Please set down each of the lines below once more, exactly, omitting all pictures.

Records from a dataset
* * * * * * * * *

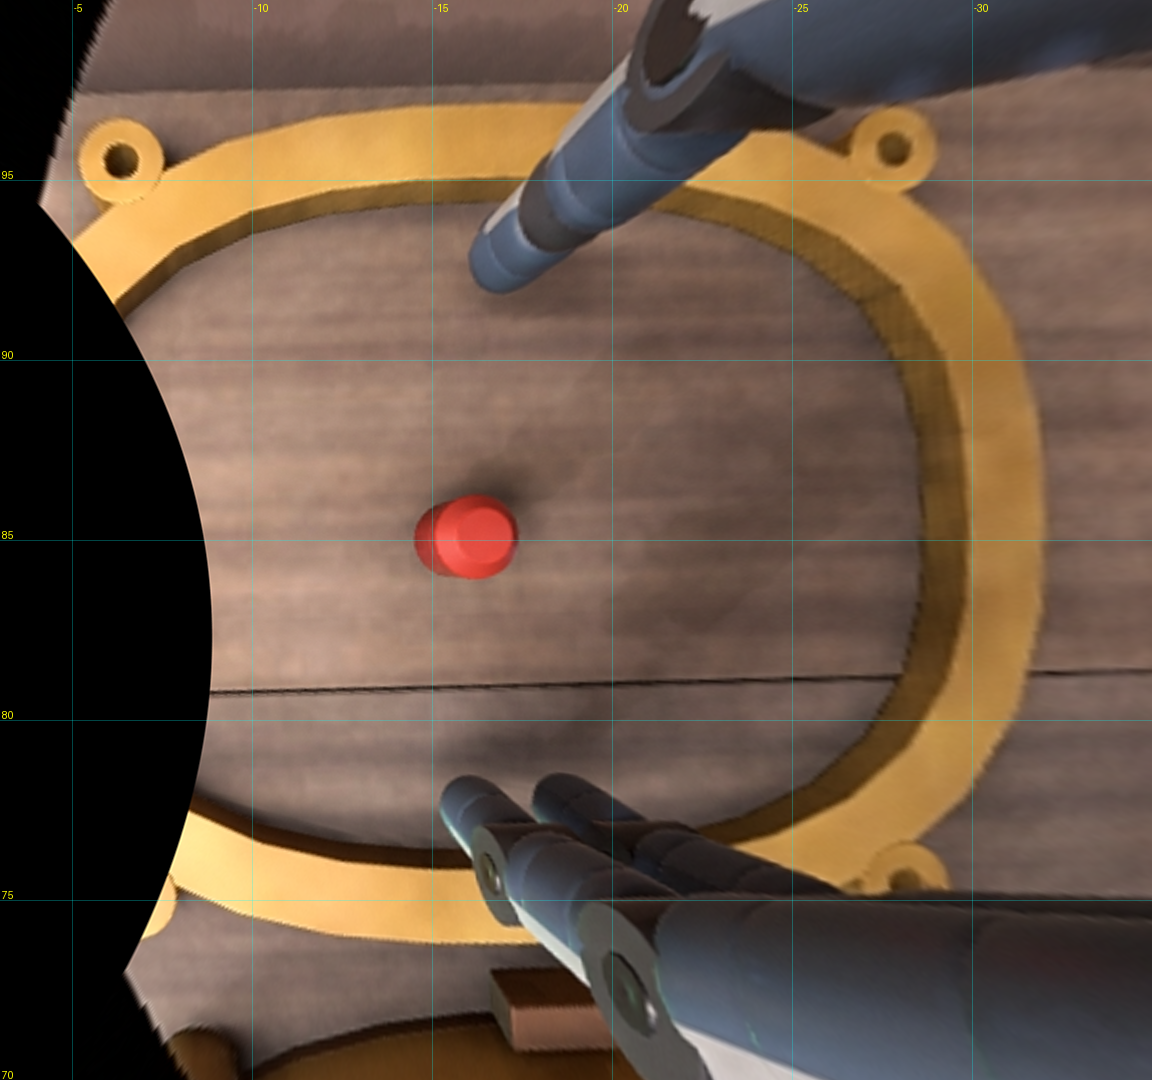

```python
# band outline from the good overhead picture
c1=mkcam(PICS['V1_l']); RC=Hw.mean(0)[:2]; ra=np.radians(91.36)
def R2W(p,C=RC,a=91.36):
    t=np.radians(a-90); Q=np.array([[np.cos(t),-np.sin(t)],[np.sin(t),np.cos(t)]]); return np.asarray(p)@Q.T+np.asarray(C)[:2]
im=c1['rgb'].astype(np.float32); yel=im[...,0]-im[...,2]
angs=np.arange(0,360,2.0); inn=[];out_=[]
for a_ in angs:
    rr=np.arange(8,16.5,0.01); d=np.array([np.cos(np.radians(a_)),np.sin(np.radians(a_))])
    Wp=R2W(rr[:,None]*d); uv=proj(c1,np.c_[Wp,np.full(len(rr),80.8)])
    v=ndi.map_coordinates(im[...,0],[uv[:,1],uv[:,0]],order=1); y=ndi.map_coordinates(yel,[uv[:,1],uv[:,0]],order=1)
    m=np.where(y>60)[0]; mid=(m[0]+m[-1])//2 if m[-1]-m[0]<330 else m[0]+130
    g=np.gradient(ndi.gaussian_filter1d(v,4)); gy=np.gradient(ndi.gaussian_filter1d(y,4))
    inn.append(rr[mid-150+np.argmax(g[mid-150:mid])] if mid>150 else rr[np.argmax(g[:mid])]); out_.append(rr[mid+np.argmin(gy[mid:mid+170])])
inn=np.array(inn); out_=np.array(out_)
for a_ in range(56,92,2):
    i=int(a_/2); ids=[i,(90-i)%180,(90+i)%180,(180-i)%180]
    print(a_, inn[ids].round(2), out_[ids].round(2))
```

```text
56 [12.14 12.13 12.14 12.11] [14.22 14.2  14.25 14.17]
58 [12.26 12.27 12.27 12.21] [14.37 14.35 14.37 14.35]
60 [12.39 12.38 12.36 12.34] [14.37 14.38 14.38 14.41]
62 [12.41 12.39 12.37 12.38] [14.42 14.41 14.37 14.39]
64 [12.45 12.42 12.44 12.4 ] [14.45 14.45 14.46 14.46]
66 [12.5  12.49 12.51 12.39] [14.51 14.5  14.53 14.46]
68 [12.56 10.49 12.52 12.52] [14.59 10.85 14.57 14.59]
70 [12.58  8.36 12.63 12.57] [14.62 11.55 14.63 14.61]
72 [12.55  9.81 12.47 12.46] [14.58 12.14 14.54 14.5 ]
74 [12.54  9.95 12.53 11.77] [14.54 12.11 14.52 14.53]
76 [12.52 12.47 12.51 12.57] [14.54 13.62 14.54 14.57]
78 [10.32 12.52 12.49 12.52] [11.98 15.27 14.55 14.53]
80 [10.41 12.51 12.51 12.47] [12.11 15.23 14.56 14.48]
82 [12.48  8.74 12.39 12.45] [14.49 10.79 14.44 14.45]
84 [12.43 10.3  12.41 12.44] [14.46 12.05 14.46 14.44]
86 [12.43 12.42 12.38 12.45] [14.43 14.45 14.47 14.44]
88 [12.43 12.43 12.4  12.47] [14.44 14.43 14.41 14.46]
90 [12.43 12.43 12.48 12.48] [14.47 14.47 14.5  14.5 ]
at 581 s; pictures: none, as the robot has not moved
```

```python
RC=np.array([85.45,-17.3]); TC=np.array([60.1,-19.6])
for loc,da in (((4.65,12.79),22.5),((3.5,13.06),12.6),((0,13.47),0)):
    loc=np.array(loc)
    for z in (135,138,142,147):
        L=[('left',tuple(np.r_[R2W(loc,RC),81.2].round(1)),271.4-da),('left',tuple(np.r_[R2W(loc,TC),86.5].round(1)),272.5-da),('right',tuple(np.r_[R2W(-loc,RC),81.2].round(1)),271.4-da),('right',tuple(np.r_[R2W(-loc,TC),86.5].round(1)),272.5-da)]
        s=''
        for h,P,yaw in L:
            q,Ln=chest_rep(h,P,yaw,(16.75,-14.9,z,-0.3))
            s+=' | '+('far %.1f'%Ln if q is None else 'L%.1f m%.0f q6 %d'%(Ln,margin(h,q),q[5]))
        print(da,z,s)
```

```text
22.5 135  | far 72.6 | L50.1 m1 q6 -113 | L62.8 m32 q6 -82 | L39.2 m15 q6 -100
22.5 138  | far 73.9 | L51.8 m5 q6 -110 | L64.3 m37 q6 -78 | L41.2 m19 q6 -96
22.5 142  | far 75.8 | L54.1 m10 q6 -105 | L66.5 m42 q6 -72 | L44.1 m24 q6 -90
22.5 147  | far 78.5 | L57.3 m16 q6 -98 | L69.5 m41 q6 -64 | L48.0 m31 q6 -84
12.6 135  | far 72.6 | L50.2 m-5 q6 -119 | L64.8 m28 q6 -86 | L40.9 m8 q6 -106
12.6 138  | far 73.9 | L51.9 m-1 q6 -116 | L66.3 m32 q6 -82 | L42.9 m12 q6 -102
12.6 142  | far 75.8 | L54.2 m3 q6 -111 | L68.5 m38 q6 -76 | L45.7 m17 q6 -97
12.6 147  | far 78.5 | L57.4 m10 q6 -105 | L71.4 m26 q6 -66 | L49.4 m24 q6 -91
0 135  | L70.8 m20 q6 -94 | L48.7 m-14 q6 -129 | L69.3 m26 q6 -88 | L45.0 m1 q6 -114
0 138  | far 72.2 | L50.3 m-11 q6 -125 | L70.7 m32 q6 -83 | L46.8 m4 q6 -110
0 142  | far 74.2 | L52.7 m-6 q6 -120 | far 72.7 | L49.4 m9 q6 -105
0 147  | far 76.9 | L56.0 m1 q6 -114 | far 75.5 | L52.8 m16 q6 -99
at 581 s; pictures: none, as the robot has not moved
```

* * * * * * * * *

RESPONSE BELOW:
```python
# band outline from the good overhead picture
c1=mkcam(PICS['V1_l']); RC=Hw.mean(0)[:2]; ra=np.radians(91.36)
def R2W(p,C=RC,a=91.36):
    t=np.radians(a-90); Q=np.array([[np.cos(t),-np.sin(t)],[np.sin(t),np.cos(t)]]); return np.asarray(p)@Q.T+np.asarray(C)[:2]
im=c1['rgb'].astype(np.float32); yel=im[...,0]-im[...,2]
angs=np.arange(0,360,2.0); inn=[];out_=[]
for a_ in angs:
    rr=np.arange(8,16.5,0.01); d=np.array([np.cos(np.radians(a_)),np.sin(np.radians(a_))])
    Wp=R2W(rr[:,None]*d); uv=proj(c1,np.c_[Wp,np.full(len(rr),80.8)])
    v=ndi.map_coordinates(im[...,0],[uv[:,1],uv[:,0]],order=1); y=ndi.map_coordinates(yel,[uv[:,1],uv[:,0]],order=1)
    m=np.where(y>60)[0]; mid=(m[0]+m[-1])//2 if m[-1]-m[0]<330 else m[0]+130
    g=np.gradient(ndi.gaussian_filter1d(v,4)); gy=np.gradient(ndi.gaussian_filter1d(y,4))
    inn.append(rr[mid-150+np.argmax(g[mid-150:mid])] if mid>150 else rr[np.argmax(g[:mid])]); out_.append(rr[mid+np.argmin(gy[mid:mid+170])])
inn=np.array(inn); out_=np.array(out_)
for a_ in range(56,92,2):
    i=int(a_/2); ids=[i,(90-i)%180,(90+i)%180,(180-i)%180]
    print(a_, inn[ids].round(2), out_[ids].round(2))
```

```text
56 [12.14 12.13 12.14 12.11] [14.22 14.2  14.25 14.17]
58 [12.26 12.27 12.27 12.21] [14.37 14.35 14.37 14.35]
60 [12.39 12.38 12.36 12.34] [14.37 14.38 14.38 14.41]
62 [12.41 12.39 12.37 12.38] [14.42 14.41 14.37 14.39]
64 [12.45 12.42 12.44 12.4 ] [14.45 14.45 14.46 14.46]
66 [12.5  12.49 12.51 12.39] [14.51 14.5  14.53 14.46]
68 [12.56 10.49 12.52 12.52] [14.59 10.85 14.57 14.59]
70 [12.58  8.36 12.63 12.57] [14.62 11.55 14.63 14.61]
72 [12.55  9.81 12.47 12.46] [14.58 12.14 14.54 14.5 ]
74 [12.54  9.95 12.53 11.77] [14.54 12.11 14.52 14.53]
76 [12.52 12.47 12.51 12.57] [14.54 13.62 14.54 14.57]
78 [10.32 12.52 12.49 12.52] [11.98 15.27 14.55 14.53]
80 [10.41 12.51 12.51 12.47] [12.11 15.23 14.56 14.48]
82 [12.48  8.74 12.39 12.45] [14.49 10.79 14.44 14.45]
84 [12.43 10.3  12.41 12.44] [14.46 12.05 14.46 14.44]
86 [12.43 12.42 12.38 12.45] [14.43 14.45 14.47 14.44]
88 [12.43 12.43 12.4  12.47] [14.44 14.43 14.41 14.46]
90 [12.43 12.43 12.48 12.48] [14.47 14.47 14.5  14.5 ]
at 581 s; pictures: none, as the robot has not moved
```

```python
RC=np.array([85.45,-17.3]); TC=np.array([60.1,-19.6])
for loc,da in (((4.65,12.79),22.5),((3.5,13.06),12.6),((0,13.47),0)):
    loc=np.array(loc)
    for z in (135,138,142,147):
        L=[('left',tuple(np.r_[R2W(loc,RC),81.2].round(1)),271.4-da),('left',tuple(np.r_[R2W(loc,TC),86.5].round(1)),272.5-da),('right',tuple(np.r_[R2W(-loc,RC),81.2].round(1)),271.4-da),('right',tuple(np.r_[R2W(-loc,TC),86.5].round(1)),272.5-da)]
        s=''
        for h,P,yaw in L:
            q,Ln=chest_rep(h,P,yaw,(16.75,-14.9,z,-0.3))
            s+=' | '+('far %.1f'%Ln if q is None else 'L%.1f m%.0f q6 %d'%(Ln,margin(h,q),q[5]))
        print(da,z,s)
```

```text
22.5 135  | far 72.6 | L50.1 m1 q6 -113 | L62.8 m32 q6 -82 | L39.2 m15 q6 -100
22.5 138  | far 73.9 | L51.8 m5 q6 -110 | L64.3 m37 q6 -78 | L41.2 m19 q6 -96
22.5 142  | far 75.8 | L54.1 m10 q6 -105 | L66.5 m42 q6 -72 | L44.1 m24 q6 -90
22.5 147  | far 78.5 | L57.3 m16 q6 -98 | L69.5 m41 q6 -64 | L48.0 m31 q6 -84
12.6 135  | far 72.6 | L50.2 m-5 q6 -119 | L64.8 m28 q6 -86 | L40.9 m8 q6 -106
12.6 138  | far 73.9 | L51.9 m-1 q6 -116 | L66.3 m32 q6 -82 | L42.9 m12 q6 -102
12.6 142  | far 75.8 | L54.2 m3 q6 -111 | L68.5 m38 q6 -76 | L45.7 m17 q6 -97
12.6 147  | far 78.5 | L57.4 m10 q6 -105 | L71.4 m26 q6 -66 | L49.4 m24 q6 -91
0 135  | L70.8 m20 q6 -94 | L48.7 m-14 q6 -129 | L69.3 m26 q6 -88 | L45.0 m1 q6 -114
0 138  | far 72.2 | L50.3 m-11 q6 -125 | L70.7 m32 q6 -83 | L46.8 m4 q6 -110
0 142  | far 74.2 | L52.7 m-6 q6 -120 | far 72.7 | L49.4 m9 q6 -105
0 147  | far 76.9 | L56.0 m1 q6 -114 | far 75.5 | L52.8 m16 q6 -99
at 581 s; pictures: none, as the robot has not moved
```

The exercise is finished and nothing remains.